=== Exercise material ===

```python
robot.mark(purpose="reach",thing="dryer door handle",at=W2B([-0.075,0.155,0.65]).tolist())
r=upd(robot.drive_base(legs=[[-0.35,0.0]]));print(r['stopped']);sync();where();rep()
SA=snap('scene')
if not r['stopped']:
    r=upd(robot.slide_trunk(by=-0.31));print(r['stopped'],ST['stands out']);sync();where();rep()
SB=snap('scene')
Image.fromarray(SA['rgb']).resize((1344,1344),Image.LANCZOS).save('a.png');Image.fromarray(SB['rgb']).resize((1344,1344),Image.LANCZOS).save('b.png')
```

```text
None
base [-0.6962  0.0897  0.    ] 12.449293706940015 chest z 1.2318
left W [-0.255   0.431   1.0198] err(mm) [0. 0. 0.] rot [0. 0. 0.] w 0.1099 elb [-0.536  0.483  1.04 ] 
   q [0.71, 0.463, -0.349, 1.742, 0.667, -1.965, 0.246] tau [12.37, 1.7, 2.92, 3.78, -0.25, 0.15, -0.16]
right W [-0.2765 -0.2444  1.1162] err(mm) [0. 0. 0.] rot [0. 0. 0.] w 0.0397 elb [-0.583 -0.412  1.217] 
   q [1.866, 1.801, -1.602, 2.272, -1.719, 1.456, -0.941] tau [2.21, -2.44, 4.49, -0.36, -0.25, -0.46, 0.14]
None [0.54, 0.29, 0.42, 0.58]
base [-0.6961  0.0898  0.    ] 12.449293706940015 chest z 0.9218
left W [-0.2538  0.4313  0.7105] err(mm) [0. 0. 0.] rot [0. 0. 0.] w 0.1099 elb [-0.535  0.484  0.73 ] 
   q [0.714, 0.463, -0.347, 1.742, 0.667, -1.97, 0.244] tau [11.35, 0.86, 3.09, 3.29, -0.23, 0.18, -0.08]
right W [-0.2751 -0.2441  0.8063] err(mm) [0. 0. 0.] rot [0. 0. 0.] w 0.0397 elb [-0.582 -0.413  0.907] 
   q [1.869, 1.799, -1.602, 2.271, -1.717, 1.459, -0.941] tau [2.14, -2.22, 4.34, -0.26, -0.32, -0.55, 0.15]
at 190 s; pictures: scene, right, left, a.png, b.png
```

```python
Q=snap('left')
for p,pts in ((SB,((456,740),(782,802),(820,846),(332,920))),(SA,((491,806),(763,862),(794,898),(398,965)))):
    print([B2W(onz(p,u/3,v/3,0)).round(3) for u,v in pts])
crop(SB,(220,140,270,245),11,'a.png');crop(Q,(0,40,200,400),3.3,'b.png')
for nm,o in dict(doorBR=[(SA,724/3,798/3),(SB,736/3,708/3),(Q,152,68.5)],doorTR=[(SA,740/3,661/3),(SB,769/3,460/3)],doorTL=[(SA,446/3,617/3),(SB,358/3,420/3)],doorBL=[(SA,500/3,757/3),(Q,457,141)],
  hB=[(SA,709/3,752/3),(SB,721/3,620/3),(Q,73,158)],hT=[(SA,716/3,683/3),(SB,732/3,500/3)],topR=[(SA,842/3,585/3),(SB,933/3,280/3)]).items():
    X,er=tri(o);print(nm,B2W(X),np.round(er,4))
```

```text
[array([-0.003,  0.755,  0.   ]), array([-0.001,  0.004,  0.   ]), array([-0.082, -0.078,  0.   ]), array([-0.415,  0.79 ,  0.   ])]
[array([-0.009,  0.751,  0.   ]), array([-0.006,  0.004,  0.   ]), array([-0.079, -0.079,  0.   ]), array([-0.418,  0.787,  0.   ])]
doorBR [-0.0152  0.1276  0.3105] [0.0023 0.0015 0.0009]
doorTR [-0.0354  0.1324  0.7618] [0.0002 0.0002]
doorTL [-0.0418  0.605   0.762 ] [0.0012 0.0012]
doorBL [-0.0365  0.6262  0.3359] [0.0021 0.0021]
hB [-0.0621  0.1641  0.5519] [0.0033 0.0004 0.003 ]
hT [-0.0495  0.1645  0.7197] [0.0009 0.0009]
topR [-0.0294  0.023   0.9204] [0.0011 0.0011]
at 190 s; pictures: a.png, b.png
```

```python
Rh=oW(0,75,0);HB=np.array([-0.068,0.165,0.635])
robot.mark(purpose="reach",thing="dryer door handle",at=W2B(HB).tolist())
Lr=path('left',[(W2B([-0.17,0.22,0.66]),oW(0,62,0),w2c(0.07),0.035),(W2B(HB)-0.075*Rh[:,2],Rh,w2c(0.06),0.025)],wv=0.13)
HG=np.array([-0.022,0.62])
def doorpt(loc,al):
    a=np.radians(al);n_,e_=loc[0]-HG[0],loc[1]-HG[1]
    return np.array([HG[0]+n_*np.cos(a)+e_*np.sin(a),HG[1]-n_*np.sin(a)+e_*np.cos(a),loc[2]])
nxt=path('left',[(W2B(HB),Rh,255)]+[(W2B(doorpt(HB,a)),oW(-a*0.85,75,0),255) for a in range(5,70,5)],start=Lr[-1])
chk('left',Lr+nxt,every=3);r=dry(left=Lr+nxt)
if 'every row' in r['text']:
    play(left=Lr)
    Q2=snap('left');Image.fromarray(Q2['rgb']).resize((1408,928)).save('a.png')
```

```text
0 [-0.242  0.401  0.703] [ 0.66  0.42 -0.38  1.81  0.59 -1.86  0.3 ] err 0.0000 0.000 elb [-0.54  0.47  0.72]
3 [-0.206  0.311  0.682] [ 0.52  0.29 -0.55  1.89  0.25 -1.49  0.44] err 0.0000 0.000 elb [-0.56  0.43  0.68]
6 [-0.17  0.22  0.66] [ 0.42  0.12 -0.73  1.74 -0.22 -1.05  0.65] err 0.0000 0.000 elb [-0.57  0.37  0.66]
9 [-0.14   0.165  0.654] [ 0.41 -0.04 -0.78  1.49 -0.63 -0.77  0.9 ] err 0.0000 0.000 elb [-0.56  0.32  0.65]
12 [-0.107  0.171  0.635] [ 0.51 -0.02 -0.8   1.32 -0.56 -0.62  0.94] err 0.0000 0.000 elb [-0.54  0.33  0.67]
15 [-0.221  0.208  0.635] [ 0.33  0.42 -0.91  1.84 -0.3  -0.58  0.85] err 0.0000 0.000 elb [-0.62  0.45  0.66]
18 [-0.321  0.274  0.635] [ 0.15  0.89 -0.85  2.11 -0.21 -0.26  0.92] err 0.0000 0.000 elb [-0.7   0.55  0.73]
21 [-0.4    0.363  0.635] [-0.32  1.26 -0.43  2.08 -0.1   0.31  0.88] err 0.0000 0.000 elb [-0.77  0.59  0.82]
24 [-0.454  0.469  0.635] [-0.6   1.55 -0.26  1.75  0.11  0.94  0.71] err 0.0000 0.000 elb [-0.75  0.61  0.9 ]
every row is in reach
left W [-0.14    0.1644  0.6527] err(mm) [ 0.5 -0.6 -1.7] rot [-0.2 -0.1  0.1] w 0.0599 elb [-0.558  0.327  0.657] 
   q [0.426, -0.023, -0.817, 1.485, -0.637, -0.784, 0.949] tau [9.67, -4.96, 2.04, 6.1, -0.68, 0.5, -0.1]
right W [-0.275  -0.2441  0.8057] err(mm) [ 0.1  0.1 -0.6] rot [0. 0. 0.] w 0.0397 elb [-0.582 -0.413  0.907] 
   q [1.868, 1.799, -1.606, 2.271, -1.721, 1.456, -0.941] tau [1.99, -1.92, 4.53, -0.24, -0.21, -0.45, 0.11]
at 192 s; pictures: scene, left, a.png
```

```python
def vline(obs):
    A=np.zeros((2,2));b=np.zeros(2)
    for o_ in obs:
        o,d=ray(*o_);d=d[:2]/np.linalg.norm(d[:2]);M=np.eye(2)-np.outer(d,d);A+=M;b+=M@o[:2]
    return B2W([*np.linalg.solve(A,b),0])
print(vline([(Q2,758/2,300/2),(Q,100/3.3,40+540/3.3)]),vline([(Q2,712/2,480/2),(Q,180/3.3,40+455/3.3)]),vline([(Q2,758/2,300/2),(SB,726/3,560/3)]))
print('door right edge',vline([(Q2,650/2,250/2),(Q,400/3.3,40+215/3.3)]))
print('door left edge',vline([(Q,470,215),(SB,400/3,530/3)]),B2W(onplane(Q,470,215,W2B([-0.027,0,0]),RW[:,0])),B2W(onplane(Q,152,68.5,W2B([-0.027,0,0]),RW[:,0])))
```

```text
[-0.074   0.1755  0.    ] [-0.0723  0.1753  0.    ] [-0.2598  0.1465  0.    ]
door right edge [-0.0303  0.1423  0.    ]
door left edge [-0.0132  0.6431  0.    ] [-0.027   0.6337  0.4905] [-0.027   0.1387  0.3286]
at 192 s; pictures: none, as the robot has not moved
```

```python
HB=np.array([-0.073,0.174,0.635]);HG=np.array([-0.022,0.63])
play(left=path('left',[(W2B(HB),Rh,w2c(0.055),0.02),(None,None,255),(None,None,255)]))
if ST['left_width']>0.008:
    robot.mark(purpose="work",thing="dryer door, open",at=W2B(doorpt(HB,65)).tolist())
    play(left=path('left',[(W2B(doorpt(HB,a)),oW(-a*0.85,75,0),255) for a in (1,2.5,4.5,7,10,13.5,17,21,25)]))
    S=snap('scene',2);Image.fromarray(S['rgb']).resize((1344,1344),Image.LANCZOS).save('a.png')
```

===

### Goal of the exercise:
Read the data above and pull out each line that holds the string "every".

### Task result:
chk('left',Lr+nxt,every=3);r=dry(left=Lr+nxt)
if 'every row' in r['text']:
every row is in reach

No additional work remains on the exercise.